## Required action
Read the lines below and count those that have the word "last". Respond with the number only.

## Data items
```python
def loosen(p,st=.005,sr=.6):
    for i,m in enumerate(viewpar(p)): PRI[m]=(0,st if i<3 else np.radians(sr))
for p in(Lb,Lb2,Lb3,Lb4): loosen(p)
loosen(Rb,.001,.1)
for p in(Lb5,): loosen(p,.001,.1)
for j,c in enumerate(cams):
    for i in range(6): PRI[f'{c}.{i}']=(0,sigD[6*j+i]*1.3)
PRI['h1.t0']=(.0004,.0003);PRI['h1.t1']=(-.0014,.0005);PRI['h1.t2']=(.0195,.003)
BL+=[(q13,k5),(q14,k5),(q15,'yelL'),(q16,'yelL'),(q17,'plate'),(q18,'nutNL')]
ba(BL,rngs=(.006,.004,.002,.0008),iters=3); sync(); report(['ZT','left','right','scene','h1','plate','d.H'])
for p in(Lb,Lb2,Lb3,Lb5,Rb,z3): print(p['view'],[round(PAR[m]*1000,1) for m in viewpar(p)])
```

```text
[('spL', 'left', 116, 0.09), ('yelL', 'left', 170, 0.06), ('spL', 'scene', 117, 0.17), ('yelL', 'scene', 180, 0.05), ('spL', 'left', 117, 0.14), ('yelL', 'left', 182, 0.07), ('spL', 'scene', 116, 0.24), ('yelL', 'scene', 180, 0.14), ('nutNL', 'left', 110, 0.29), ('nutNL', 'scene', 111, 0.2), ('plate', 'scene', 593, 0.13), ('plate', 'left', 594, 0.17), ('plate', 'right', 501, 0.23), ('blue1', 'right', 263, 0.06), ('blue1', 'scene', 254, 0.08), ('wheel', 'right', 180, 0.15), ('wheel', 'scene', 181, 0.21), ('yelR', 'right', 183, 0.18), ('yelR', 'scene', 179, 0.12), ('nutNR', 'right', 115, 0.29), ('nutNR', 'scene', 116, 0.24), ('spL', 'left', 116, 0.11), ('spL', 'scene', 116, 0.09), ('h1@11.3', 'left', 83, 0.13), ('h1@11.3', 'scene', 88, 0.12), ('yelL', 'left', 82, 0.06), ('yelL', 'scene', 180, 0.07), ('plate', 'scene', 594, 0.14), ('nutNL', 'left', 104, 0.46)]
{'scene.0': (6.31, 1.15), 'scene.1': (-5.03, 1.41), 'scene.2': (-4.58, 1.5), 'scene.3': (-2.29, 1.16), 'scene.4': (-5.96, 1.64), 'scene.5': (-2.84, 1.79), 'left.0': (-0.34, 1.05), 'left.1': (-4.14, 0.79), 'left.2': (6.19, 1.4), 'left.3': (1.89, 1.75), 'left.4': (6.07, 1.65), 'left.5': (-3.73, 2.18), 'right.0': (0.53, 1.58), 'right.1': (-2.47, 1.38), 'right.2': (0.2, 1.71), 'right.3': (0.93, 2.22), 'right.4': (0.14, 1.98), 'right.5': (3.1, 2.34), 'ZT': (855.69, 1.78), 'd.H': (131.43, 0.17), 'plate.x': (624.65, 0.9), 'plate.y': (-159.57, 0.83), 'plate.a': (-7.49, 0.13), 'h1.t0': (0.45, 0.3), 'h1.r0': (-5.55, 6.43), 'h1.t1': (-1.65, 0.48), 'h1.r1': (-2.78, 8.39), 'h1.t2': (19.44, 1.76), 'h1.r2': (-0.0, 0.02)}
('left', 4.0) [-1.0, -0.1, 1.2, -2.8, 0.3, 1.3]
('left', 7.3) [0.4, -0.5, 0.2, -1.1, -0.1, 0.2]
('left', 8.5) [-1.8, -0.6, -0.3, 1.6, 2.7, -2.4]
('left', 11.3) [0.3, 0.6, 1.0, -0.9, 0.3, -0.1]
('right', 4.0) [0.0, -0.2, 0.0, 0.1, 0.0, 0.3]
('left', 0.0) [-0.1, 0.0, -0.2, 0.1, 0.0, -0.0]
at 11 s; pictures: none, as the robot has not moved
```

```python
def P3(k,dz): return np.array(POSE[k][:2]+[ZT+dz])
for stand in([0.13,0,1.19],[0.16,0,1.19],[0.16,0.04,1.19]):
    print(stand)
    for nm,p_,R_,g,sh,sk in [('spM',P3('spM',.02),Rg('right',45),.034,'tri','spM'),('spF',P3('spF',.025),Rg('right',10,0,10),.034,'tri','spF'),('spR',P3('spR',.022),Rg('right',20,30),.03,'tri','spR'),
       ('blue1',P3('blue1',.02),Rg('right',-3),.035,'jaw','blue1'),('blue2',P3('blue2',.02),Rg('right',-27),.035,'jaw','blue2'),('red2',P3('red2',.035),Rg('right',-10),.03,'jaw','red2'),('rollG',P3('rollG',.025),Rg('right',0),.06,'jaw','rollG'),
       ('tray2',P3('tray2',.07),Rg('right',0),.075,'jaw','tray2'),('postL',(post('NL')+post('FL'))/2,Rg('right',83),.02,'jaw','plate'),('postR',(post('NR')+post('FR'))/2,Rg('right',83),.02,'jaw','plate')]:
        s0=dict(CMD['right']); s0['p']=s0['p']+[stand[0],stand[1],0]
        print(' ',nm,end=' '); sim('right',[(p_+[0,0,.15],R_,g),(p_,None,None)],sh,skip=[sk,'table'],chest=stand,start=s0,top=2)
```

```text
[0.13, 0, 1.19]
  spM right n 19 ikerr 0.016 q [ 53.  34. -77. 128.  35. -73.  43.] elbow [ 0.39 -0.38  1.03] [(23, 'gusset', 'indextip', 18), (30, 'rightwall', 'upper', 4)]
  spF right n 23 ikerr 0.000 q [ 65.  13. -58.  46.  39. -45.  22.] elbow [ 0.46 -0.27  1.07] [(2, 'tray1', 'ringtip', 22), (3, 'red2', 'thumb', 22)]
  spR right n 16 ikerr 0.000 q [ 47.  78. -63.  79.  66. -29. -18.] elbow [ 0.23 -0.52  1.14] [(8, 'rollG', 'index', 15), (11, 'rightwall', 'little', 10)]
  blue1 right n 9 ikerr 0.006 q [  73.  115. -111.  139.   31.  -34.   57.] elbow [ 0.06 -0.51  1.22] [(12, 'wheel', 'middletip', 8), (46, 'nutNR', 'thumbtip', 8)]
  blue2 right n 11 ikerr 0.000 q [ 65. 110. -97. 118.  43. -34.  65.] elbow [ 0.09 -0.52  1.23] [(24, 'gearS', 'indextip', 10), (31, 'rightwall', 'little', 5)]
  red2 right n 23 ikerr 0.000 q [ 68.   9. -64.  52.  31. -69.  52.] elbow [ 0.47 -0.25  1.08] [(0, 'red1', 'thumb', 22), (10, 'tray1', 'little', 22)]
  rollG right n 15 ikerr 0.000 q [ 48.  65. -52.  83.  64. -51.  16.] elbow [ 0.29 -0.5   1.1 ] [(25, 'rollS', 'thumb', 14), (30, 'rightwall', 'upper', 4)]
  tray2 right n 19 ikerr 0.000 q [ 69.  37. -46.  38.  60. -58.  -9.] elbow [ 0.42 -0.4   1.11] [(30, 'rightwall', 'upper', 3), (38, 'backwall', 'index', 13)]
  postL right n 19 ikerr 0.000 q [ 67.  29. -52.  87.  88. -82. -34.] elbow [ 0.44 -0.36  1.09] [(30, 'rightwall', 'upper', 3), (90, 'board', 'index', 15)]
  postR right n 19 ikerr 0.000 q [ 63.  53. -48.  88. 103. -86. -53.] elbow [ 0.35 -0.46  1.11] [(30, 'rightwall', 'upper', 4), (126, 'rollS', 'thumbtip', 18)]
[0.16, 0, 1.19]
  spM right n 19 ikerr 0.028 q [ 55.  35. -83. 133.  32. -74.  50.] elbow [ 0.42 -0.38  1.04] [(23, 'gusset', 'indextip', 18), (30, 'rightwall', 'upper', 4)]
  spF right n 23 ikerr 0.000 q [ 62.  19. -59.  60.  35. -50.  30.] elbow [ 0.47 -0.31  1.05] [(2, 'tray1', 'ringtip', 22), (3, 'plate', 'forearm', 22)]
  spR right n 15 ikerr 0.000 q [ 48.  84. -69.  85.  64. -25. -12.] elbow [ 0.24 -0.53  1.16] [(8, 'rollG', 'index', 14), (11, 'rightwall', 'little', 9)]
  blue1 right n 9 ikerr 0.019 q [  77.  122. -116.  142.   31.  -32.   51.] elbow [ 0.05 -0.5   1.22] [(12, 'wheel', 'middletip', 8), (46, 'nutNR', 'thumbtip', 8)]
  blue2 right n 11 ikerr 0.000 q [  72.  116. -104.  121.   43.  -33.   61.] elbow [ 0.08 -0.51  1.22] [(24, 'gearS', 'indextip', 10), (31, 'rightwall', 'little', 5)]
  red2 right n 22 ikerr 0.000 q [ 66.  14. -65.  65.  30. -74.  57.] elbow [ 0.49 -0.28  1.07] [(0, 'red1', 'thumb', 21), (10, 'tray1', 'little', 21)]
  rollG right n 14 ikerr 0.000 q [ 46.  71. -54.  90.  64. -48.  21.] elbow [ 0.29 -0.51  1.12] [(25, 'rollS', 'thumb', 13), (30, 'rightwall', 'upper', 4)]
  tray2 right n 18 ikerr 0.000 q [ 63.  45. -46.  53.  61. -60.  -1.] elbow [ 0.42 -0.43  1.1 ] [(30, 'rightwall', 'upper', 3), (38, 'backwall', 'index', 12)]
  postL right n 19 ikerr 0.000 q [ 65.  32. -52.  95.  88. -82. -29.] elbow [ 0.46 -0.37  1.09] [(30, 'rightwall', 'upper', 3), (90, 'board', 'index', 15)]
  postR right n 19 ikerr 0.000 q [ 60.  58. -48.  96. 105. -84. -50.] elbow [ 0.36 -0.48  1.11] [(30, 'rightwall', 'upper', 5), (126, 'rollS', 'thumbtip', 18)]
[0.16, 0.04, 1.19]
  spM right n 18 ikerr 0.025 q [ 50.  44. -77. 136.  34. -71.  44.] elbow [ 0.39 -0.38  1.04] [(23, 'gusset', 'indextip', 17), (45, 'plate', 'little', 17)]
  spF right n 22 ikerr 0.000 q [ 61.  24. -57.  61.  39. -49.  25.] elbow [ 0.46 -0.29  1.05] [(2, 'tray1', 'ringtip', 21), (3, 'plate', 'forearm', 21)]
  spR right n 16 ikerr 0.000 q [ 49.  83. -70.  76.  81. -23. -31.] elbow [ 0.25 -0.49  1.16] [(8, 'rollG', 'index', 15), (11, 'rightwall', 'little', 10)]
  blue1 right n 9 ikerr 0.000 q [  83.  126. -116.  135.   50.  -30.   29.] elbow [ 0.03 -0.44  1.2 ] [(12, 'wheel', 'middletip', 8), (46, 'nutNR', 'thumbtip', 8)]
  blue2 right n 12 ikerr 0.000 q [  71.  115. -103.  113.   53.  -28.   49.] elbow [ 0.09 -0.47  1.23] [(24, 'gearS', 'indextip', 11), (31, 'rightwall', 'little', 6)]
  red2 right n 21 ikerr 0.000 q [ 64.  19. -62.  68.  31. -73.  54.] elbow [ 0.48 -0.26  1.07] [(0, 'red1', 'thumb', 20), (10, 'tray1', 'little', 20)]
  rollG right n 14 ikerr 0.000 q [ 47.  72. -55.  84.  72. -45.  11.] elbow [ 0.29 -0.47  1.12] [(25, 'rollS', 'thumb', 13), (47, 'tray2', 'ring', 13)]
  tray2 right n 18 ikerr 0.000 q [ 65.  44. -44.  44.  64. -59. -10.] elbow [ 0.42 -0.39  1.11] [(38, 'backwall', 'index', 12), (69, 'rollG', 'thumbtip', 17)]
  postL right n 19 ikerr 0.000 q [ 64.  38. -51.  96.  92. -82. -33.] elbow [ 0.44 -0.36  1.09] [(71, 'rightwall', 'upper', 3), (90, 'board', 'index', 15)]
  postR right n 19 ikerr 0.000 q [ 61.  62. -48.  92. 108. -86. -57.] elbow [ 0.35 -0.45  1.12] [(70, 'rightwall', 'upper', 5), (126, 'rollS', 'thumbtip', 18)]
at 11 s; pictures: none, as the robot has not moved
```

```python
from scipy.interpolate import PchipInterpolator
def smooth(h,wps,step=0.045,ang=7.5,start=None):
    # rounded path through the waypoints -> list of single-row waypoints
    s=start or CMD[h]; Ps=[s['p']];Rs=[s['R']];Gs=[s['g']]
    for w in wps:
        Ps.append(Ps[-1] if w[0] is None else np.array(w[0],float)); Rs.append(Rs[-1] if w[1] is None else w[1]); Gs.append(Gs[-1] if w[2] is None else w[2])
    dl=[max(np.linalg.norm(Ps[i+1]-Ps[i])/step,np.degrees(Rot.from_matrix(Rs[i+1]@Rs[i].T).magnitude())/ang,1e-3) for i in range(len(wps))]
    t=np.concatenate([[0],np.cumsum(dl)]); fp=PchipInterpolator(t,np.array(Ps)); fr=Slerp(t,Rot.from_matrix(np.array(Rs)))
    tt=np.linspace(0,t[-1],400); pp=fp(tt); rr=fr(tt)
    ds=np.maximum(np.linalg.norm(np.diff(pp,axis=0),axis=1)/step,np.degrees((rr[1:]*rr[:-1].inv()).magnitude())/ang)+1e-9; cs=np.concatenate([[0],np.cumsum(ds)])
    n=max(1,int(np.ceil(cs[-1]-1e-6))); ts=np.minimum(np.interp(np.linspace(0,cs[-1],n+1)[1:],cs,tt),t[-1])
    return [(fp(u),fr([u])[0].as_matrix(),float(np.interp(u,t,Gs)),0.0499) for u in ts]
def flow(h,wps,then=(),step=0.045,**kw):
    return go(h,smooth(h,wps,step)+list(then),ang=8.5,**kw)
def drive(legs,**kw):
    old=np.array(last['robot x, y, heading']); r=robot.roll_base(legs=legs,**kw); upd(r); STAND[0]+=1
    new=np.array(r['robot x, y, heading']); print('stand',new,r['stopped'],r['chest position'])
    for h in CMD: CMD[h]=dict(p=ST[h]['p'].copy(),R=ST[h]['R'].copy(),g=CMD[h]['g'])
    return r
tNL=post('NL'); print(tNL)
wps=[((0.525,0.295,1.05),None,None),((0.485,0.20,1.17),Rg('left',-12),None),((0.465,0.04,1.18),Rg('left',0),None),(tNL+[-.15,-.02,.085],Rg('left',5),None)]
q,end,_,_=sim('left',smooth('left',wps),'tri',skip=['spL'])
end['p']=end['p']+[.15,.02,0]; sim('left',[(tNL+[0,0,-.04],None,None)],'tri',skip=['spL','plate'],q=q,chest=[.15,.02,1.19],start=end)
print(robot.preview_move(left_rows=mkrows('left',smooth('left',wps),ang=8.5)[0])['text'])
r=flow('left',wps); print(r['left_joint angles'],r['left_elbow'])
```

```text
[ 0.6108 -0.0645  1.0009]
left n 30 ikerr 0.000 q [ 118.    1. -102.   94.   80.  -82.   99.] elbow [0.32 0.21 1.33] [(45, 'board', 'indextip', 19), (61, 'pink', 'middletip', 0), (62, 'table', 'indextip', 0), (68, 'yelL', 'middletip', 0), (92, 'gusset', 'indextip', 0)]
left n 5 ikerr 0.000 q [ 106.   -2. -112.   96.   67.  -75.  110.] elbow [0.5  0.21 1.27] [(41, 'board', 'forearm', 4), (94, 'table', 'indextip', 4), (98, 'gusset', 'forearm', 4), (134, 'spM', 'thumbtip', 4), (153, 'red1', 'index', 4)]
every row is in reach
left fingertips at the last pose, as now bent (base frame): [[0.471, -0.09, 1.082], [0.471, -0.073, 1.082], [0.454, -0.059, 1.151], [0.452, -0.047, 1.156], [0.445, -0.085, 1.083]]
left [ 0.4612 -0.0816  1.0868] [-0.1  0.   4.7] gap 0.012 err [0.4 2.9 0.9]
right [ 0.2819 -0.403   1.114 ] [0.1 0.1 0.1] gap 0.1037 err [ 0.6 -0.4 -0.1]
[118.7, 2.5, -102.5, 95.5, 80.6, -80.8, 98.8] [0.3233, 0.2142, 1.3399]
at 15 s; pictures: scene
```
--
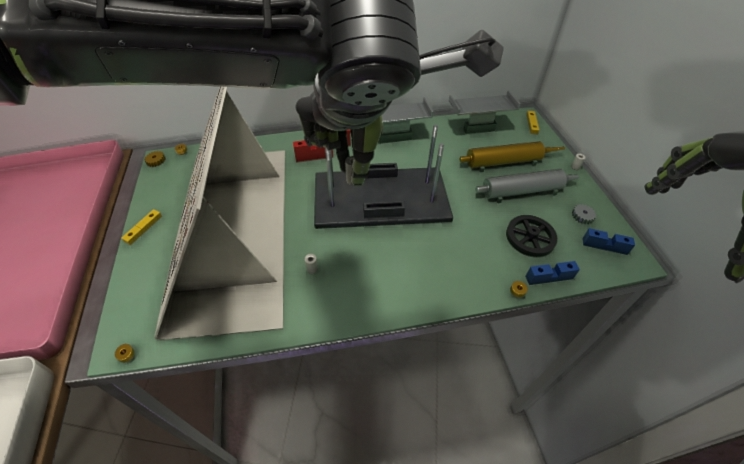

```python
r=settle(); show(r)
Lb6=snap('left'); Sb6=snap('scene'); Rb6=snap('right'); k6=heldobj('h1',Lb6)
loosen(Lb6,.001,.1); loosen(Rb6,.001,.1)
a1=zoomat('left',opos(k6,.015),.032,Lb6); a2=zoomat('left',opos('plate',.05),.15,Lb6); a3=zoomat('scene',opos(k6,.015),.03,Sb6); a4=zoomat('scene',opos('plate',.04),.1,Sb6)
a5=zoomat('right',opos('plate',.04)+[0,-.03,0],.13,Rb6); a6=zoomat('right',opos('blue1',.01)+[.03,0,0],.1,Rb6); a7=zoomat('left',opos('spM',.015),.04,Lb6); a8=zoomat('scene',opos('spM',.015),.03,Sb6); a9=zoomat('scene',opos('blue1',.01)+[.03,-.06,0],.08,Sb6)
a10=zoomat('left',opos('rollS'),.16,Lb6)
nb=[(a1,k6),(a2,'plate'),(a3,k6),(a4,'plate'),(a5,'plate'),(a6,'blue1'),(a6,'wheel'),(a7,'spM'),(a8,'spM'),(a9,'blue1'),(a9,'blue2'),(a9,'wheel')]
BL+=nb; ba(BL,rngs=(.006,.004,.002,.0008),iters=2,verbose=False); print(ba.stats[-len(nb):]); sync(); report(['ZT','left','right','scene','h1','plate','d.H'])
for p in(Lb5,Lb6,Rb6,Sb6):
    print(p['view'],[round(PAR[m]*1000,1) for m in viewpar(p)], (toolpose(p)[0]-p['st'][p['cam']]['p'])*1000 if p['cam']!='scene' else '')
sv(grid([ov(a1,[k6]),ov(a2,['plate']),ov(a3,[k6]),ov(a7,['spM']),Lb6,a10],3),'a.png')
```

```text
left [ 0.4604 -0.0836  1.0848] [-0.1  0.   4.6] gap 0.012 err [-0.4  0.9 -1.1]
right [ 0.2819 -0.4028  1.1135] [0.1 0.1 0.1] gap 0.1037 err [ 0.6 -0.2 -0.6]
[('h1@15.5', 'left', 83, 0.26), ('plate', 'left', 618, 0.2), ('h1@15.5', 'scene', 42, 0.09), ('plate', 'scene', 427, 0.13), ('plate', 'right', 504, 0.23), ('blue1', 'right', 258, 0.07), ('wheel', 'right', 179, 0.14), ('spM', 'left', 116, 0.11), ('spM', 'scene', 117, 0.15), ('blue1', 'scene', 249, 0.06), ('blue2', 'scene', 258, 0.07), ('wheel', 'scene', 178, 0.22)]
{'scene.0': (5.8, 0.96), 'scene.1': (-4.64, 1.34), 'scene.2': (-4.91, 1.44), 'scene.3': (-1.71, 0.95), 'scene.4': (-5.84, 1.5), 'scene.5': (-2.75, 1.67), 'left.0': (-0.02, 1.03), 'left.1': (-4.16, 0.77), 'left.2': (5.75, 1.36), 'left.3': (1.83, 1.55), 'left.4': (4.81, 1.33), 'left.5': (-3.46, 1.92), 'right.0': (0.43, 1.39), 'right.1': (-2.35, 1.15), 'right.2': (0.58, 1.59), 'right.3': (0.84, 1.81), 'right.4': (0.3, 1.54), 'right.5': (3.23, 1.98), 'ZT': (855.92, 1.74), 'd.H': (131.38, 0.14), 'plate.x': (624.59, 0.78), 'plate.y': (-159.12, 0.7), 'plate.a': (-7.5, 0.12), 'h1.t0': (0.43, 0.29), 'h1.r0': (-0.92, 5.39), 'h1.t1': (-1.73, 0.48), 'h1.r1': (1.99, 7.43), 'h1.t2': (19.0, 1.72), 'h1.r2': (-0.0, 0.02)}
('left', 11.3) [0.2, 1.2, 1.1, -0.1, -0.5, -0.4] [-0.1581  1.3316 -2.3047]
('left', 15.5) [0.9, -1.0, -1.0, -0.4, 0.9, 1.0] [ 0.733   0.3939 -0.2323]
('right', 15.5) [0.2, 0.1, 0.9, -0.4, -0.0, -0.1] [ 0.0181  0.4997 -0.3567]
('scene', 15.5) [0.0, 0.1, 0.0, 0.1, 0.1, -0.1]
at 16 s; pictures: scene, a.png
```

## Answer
2